3. Underestimating Mechanical Stress: A common mistake is to design a part without thinking about the printing process. FDM parts are built in layers, and they are weakest between those layers. A part that is strong when force is applied to the top might snap easily when force is applied to the side.

   • Solution: Orient your part on the build plate so that the layers are aligned to resist the primary forces it will experience. If a part needs to be strong in all directions, a technology like SLS might be a better choice.

Cost, Sustainability, and Future Trends of Plastics for 3D Printing?

Worried about the ongoing cost of materials and the environmental impact of your 3D printing? Plastic can be expensive, and concerns about waste are growing in the industry.

The cost of 3D printing plastic varies greatly, from ~$20/kg for standard PLA to over $500/kg for PEEK. Sustainability is improving with recycled filaments and bio-plastics. The future is focused on lower-cost industrial materials (like pellets) and advanced, sustainable polymers.

The world of 3D printing plastics is always moving forward. As a manufacturer, we are constantly watching trends in cost, sustainability, and new material development. These factors will shape how we all print in the coming years.

Cost

The price of plastic is directly tied to its performance.
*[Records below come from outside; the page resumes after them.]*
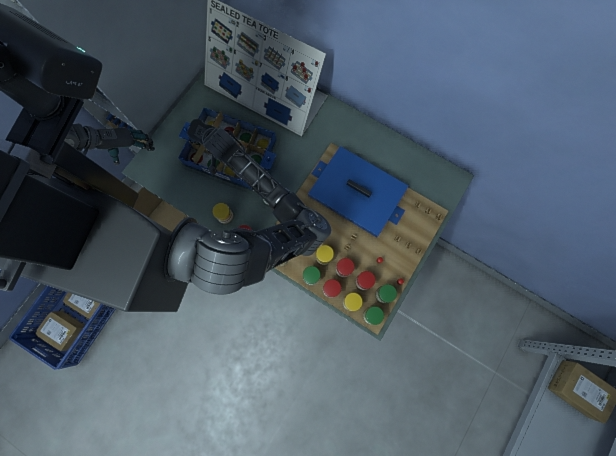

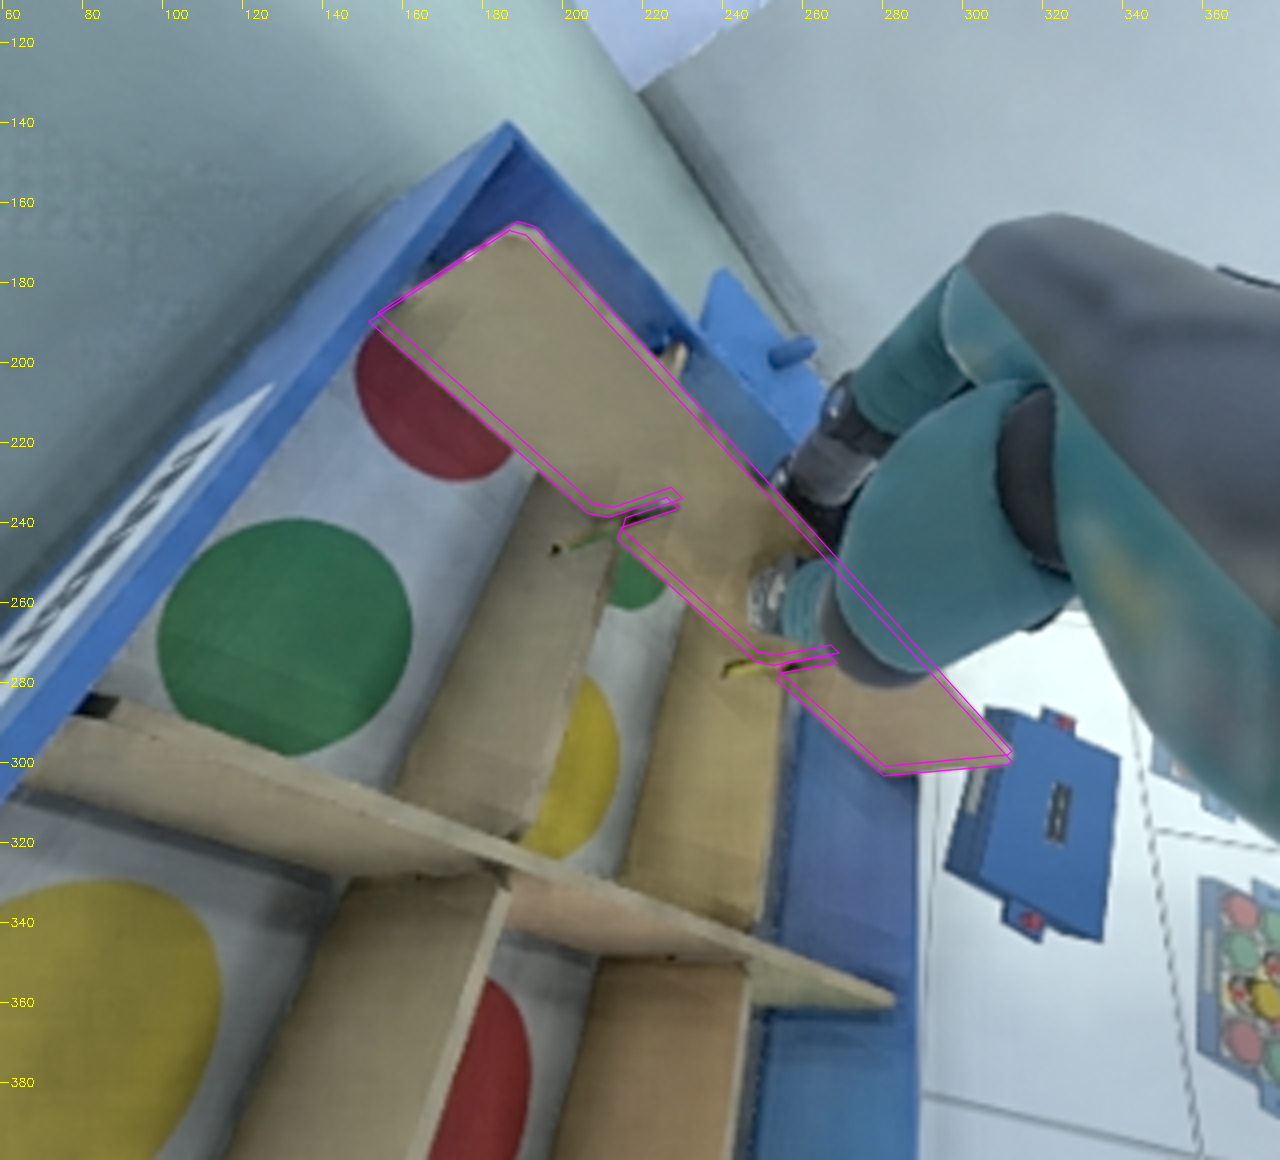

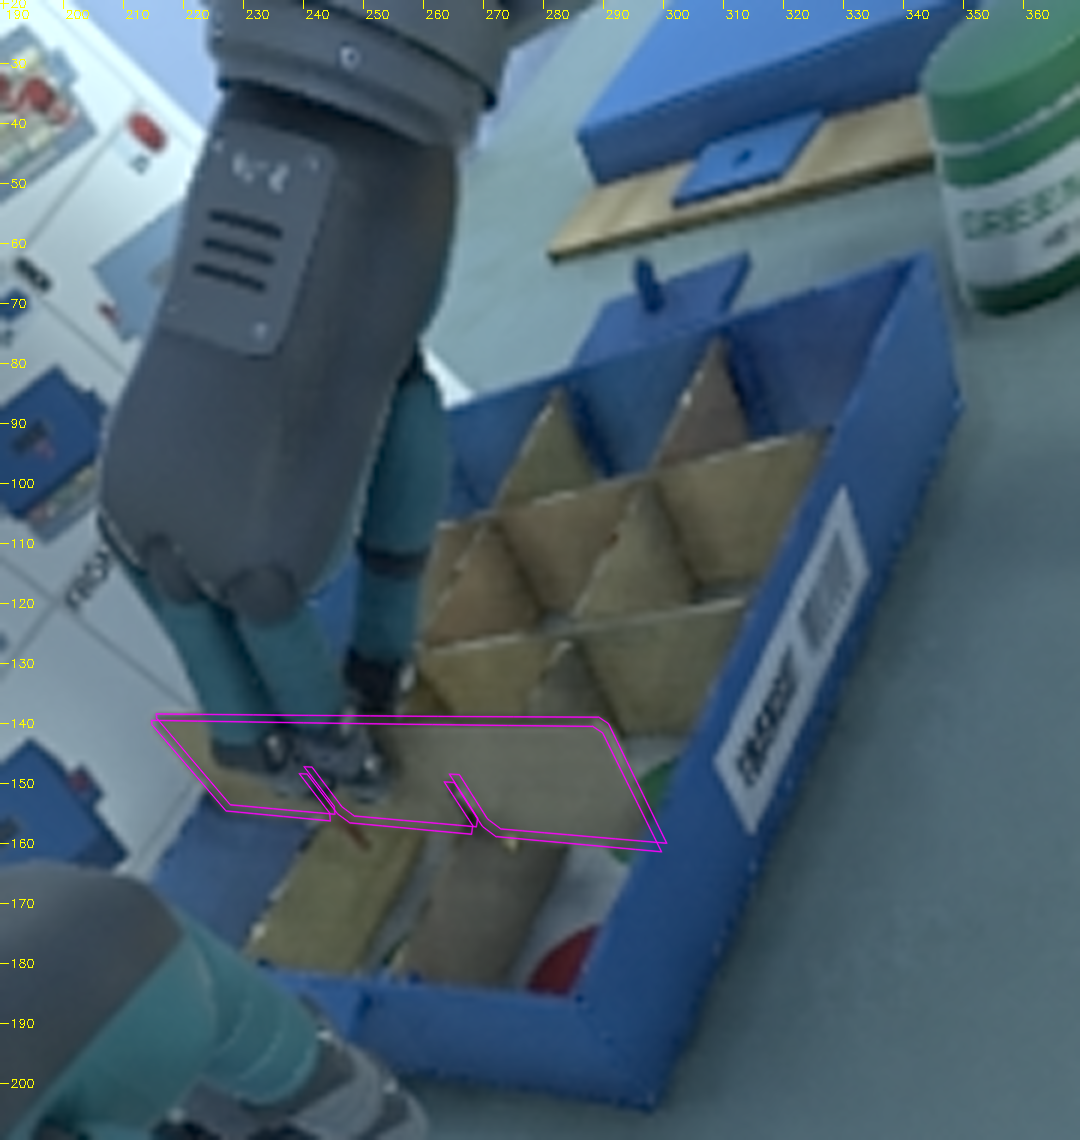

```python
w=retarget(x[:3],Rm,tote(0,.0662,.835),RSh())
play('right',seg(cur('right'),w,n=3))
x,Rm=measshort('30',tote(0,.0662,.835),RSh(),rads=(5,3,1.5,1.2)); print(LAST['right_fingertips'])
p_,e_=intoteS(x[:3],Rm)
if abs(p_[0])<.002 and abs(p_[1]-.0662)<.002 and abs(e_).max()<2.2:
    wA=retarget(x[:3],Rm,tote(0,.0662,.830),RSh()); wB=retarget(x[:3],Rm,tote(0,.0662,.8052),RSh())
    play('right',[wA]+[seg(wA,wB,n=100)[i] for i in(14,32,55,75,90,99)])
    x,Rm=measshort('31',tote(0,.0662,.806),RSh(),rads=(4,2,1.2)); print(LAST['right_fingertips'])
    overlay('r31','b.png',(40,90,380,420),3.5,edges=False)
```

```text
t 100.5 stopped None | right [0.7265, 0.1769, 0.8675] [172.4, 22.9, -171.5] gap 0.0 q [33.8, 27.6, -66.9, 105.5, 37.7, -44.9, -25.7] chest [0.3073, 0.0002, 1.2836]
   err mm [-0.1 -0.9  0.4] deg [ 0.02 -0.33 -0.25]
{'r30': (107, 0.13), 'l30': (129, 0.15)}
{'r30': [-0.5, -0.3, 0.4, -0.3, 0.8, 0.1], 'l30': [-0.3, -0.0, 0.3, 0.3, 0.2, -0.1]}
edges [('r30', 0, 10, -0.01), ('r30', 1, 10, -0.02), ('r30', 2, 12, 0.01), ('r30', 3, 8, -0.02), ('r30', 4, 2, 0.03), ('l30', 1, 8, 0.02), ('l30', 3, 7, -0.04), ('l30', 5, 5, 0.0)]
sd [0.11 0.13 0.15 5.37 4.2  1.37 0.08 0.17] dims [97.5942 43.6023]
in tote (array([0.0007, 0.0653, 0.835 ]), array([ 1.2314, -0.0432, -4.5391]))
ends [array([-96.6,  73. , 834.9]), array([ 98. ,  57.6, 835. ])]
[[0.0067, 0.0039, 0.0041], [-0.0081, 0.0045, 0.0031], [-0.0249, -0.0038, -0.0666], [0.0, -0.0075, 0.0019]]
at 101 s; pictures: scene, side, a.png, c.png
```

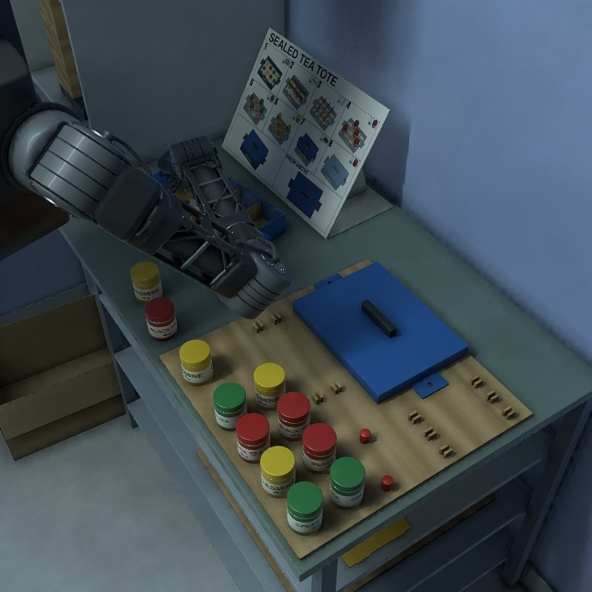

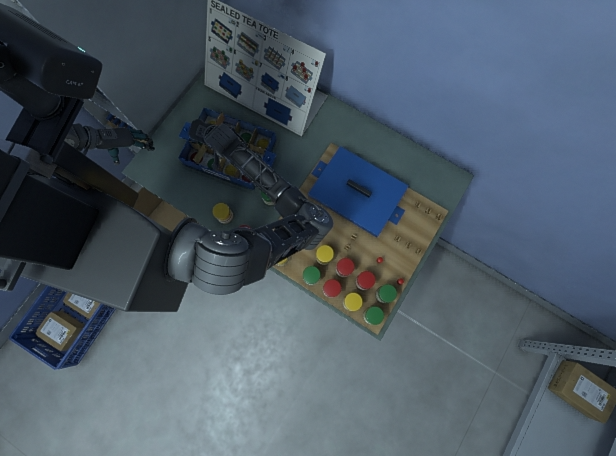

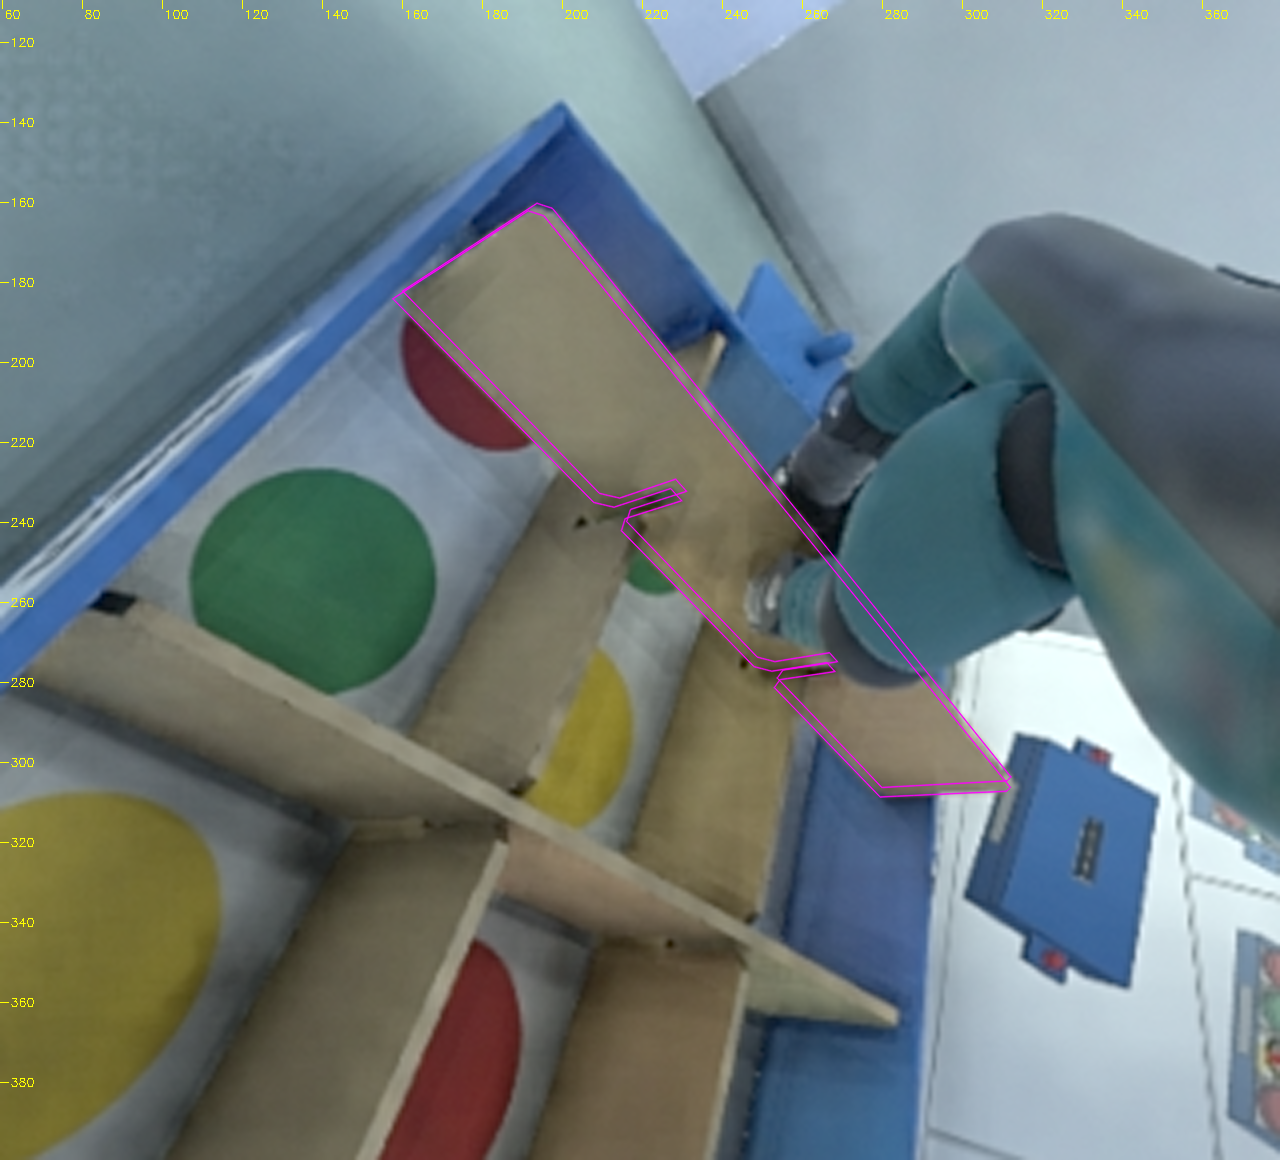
• Standard Filaments (PLA, PETG): ~$20-$30 per kilogram.
• Engineering Filaments (Nylon, PC): ~$50-$100 per kilogram.
• High-Performance Filaments (PEEK, ULTEM): ~$400-$1,000+ per kilogram.
• Pellets: This is the game-changer for cost. Raw PLA or ABS pellets can cost as little as $2-$5 per kilogram. This dramatic cost reduction is what makes large-scale 3D printing economically viable for industries like automotive and marine manufacturing.

Sustainability

The "plastic problem" is a real concern. The 3D printing industry is responding in several ways:

• Recycled Materials: Many companies now offer filaments made from recycled plastic waste, such as PET from old water bottles or PLA from manufacturing scraps. These are often just as good as virgin materials.
• Bio-Plastics: PLA is the most common bio-plastic, made from plant sources. Research is ongoing to develop new polymers from algae, wood, and other renewable sources that are both high-performance and biodegradable.

Future Trends

I believe the future lies in making industrial-grade printing more accessible and sustainable. This means a bigger push towards pellet-based systems to drive down costs and an increase in high-strength, recycled, and bio-based composite materials. The goal is to create stronger, lighter, and greener parts faster than ever before.

Conclusion

Choosing the right plastic is key to successful 3D printing. Match the material's properties to your application's needs, consider your printer's limits, and your projects will succeed.